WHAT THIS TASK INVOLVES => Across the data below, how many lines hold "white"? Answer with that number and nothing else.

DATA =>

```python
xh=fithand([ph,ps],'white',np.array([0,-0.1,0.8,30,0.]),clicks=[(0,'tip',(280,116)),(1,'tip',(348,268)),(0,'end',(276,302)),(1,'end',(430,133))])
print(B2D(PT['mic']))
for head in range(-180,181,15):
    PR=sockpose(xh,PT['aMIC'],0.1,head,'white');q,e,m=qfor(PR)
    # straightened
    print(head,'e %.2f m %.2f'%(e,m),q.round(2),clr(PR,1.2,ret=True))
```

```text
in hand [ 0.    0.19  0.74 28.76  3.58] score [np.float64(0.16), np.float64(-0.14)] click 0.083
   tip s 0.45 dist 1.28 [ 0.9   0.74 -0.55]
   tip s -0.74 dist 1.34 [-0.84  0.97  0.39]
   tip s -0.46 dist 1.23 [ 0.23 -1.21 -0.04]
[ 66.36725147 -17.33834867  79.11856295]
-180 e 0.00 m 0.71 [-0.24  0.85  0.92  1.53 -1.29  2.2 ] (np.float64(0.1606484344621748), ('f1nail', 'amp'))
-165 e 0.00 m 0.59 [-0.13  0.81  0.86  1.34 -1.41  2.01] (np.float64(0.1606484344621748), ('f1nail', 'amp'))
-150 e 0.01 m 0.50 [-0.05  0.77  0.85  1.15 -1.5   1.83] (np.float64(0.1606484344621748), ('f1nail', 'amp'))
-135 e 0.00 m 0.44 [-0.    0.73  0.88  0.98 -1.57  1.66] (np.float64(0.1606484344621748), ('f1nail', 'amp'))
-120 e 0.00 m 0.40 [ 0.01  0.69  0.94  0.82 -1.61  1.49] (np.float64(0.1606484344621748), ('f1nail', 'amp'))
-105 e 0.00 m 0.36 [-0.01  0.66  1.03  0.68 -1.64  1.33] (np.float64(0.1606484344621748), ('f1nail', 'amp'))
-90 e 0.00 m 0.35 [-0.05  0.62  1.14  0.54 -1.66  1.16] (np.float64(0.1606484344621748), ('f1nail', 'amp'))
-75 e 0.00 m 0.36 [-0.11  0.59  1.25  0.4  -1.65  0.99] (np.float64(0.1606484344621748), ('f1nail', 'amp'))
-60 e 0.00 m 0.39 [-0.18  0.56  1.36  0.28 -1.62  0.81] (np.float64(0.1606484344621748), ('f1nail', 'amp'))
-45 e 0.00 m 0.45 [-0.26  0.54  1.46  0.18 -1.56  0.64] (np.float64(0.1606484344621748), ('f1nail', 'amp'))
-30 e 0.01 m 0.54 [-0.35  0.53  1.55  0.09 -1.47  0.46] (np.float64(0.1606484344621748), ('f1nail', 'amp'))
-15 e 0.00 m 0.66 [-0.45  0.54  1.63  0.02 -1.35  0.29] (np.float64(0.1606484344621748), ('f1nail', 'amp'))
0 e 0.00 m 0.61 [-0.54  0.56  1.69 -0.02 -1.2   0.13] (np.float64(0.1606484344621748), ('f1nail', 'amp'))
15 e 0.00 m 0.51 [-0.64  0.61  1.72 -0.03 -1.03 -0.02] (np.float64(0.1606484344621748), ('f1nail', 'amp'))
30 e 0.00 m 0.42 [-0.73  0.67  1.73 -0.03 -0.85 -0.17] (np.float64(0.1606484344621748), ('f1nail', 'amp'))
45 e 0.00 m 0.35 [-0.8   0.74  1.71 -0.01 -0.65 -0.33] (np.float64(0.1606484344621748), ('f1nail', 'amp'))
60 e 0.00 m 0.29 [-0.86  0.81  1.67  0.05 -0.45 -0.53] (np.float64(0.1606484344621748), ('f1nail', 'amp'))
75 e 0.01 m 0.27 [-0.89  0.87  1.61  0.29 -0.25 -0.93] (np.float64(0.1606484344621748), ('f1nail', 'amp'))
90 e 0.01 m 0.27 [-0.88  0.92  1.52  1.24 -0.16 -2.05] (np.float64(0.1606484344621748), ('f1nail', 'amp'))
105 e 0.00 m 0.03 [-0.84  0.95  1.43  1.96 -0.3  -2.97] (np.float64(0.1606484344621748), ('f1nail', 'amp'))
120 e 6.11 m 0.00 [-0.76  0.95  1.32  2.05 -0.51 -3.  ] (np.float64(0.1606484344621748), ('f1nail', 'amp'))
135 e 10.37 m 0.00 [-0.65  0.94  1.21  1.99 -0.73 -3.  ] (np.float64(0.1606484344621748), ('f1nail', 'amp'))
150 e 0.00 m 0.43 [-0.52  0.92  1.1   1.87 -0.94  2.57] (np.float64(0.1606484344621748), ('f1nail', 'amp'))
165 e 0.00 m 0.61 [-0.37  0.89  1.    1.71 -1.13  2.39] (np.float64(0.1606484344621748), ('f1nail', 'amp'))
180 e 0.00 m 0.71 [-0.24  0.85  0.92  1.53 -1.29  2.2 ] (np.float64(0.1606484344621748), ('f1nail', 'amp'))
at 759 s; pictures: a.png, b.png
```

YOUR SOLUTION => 2